Jane Adam goes swimming in Lake Erie. is that good for hair, or any other part? we’ll see. she has some poems up (or coming up) in Wicked Alice, can we have our ball back? and Eratio.
Arlene Ang’s first full-length collection of poetry, The Desecration of Doves (iUniverse Inc.) may be legally procured through Amazon.com, BN.com and her secret agent, Fruitcake. She blogs like a rotator cuff injury on sunny days. her favorite word is bucket.
Adam Beaudoin is a high-school senior from the strip mall of Long Island, New York. alternatively, he is a ninja.
Luis Cuauhtemoc Berriozabal was born in Cuernavaca, Morelos, Mexico. he works in the mental health field. Raw Materials, his first book of poems, was published by Pygmy Forest Press in 2004.

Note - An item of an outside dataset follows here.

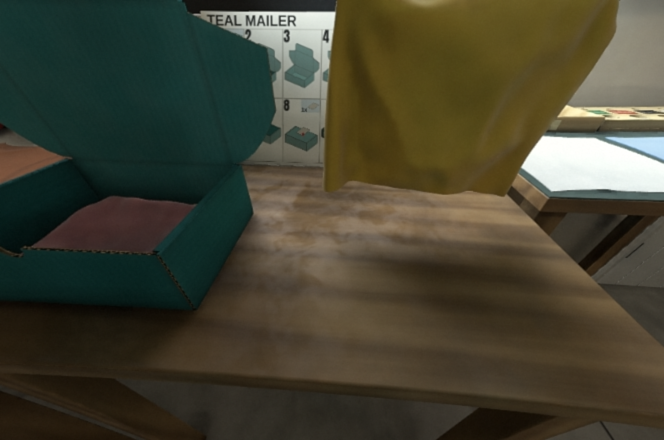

Alex Bleecker is a teacher and a DJ in New York City. he also hosts an uptown monthly poetry series called diVerseCity. he is currently washing his hair with ginger shampoo from The Body Shop, and has recently rediscovered conditioner.
Julia Bloch loves a lot of things about Kelly Clarkson, but most of all that lush, tricolored hair. Julia, who earned an MFA at Mills and has had work recently in Five Fingers Review, Bird Dog, and 26, relocated this year to Philadelphia to start a PhD in English.
Daniel Borzutzky’s Arbitrary Tales was published in 2005 by Triple Press. his poem for SHAMPOO would not have been possible without details leaked by an anonymous source with intimate ties to a senior member of the Bush administration.
Andrew Brenza lives in Philadelphia where he longs to become the next American Idol.
Otto Chan is looking for some lunch in Mission Bay.
Todd Colby likes to ride his bike in Prospect Park.
Michael Crake is a Philadelphia Eagles fan. he co-founded and co-edits the online magazine, Pinstripe Fedora with Sean Hedden. work appears in Circle Magazine, can we have our ball back?, Matter, and Dirty, A Literary Magazine. Farfalla Press/McMillan & Parrish selected his poem “Street Blocks” for their broadside series.
Stephen Cullis was born in Warwick, England, but grew up by the sea in Hastings. some time later, at St. Aidan’s Durham and The Queen’s College Oxford, he studied (amongst other things) Egyptology, Gnosticism, Italian Liqueurs (especially Amaretto), and fuzz/feedback guitar. as a result of trying to present a combined thesis on the above, he had to leave the college in 1988 under a cloud of disapproval. he is fluent in French, Japanese, and red wine.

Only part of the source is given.